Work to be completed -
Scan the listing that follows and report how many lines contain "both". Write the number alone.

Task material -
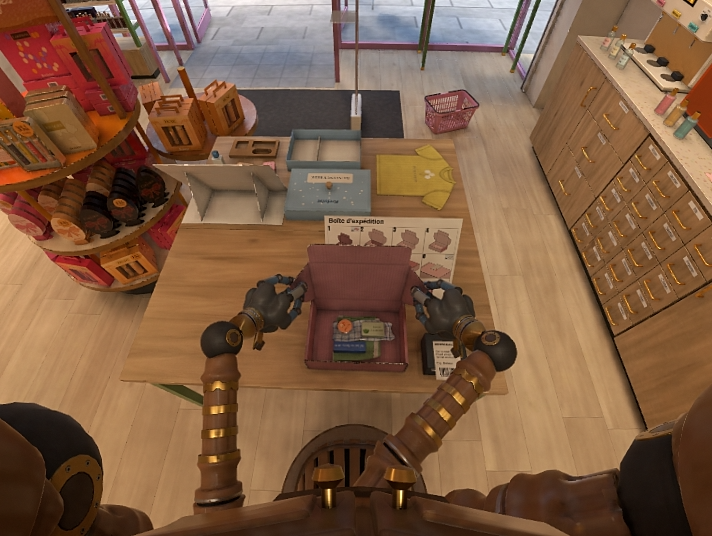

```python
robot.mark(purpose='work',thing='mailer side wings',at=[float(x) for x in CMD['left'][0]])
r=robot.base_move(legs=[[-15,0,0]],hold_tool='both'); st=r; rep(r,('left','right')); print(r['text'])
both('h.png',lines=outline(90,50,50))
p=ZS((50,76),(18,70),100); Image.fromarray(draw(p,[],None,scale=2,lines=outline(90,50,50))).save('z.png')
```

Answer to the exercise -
2